The structures and intramolecular dynamics of [Ln(EGTA)(H2O)](-) (Ln = La3+, Ce3+, Pr3+, Nd3+, Sm3+, Eu3+, Gd3+, Tb3+, Dy3+, Ho3+, Er3+, Tm3+, Yb3+, Lu3+ and EGTA(4-) = 3,12-bis(carboxymethyl)-6,9-dioxa-3,12-diazatetradecanedioate(4-)) in aqueous solution have been investigated by variable temperature H-1 and C-13 NMR. The quantitative analysis of the proton hyperfine shifts and considerations about the stereochemical nonrigidity indicate the occurrence of a structural change along the lanthanide series with the crossover between Sm and Eu. Changes of coordination number from 10 to 9 to 8 are proposed to occur across the series. The experimental data from O-17 NMR, EPR and NMRD studies for the Gd3+ complex are treated using a self-consistent theoretical model in a simultaneous multiple parameter least-squares fitting procedure (Powell, D. H.; Ni Dhubhghaill, O. M.; Pubanz, D.; Helm, L.; Lebedev, Y. S.; Schlaepfer, W.; Merbach, A. E. J. Am. Chem. Sec. 1996, 118, 9333).
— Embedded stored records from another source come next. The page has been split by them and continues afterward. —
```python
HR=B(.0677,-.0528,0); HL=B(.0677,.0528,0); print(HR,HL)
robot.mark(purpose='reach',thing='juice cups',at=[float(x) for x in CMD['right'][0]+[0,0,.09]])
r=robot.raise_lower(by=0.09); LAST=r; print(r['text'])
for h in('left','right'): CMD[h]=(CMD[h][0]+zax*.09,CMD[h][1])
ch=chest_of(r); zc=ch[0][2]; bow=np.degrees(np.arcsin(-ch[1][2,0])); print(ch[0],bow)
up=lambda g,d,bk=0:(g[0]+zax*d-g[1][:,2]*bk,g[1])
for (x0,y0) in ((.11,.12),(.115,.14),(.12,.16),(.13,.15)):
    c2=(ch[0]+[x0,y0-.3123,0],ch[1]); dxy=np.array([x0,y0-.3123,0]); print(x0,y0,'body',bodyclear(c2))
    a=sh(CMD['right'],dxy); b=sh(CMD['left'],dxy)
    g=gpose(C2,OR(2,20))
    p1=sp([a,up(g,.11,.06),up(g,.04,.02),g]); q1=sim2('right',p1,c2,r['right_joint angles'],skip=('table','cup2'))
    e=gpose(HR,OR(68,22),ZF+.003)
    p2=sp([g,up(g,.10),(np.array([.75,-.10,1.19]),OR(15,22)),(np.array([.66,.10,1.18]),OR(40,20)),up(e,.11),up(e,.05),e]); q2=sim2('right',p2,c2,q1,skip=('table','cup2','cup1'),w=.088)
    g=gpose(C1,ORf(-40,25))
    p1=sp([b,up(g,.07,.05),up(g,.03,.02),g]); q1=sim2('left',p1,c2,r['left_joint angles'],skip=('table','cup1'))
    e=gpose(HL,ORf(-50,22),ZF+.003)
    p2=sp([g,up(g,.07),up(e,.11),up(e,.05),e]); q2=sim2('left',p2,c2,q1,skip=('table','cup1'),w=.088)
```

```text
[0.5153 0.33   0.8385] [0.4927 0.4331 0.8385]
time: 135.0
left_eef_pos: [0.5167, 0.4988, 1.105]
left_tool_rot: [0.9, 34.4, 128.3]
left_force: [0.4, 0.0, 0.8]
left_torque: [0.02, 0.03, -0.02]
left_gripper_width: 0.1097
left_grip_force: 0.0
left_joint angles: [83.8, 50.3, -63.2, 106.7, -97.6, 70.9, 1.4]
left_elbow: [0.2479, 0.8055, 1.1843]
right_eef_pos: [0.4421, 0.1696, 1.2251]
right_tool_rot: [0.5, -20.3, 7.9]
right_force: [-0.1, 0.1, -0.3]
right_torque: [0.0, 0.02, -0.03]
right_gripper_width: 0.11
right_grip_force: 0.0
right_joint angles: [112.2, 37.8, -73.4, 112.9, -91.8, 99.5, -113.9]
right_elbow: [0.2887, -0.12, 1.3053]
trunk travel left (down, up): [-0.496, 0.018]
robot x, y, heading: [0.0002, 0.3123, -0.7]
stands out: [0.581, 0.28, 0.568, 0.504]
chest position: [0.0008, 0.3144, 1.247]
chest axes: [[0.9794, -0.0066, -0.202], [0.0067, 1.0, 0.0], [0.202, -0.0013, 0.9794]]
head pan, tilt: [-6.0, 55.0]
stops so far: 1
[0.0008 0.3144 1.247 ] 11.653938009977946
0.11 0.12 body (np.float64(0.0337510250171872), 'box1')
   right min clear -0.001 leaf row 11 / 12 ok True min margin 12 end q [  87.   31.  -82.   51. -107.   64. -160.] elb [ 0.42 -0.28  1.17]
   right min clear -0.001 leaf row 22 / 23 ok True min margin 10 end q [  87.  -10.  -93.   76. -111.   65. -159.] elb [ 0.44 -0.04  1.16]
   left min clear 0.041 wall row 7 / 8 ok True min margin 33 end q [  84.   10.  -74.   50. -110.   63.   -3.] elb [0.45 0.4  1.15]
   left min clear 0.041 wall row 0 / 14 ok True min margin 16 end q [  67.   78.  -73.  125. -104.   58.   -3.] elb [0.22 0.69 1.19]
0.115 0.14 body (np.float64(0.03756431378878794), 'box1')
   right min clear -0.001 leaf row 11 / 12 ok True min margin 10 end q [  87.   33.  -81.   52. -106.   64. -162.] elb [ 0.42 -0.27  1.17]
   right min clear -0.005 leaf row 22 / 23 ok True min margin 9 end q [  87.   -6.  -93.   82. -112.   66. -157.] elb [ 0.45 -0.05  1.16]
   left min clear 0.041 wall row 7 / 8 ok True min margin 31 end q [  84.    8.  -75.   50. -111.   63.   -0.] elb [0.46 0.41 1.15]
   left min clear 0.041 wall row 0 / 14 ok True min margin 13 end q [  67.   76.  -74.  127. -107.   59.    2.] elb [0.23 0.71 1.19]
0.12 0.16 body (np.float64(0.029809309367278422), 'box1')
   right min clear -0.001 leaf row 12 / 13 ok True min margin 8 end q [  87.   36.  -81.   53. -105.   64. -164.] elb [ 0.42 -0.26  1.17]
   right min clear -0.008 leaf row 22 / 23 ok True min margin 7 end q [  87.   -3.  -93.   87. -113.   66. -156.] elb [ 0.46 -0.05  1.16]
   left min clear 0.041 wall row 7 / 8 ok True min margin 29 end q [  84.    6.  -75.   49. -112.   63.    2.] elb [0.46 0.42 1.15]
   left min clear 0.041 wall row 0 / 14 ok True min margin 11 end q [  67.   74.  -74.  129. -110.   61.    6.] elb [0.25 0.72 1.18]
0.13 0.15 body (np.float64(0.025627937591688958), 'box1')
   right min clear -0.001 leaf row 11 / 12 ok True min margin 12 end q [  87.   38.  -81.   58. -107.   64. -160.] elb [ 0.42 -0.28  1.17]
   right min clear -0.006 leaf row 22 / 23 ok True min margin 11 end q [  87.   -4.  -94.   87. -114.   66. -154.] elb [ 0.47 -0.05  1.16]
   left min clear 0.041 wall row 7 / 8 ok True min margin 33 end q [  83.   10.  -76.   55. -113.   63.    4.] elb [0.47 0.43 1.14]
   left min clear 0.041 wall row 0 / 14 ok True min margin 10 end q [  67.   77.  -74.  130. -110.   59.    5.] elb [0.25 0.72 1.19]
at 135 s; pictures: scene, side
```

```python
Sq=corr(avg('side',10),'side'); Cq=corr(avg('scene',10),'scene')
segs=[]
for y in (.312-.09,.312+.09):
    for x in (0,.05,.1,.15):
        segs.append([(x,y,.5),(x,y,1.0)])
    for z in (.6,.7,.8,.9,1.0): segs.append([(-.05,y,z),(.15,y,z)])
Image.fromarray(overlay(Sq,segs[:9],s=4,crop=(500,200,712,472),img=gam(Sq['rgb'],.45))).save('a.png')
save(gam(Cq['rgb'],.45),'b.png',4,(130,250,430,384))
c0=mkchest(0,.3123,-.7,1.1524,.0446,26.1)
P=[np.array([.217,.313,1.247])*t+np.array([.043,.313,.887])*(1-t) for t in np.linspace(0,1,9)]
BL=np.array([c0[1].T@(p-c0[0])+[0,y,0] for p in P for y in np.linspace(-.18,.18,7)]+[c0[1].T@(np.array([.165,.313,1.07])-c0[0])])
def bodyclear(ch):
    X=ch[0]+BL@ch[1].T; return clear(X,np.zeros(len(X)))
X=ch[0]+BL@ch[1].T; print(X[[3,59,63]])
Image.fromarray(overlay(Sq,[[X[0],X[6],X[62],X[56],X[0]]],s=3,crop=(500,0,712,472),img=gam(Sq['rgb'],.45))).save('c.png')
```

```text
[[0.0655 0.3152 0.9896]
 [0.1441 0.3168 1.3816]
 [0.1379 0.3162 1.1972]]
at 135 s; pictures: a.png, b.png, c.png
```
An intermolecular dipole-dipole electronic relaxation mechanism that has very recently been described for Gd3+ complexes (Powell et al., op. cit.) is included in the data treatment. The high water exchange rate of [Gd(EGTA)(H2O)](-) of k(ex)(298) = (3.1 +/- 0.2) x 10(7) s(-1) is explained in terms of a limiting dissociative exchange mechanism (Delta V double dagger = +10.5 +/- 1.0 cm(3)mol(-1)), favored by the steric constraints on the water binding site that are revealed by the study on the solution structure.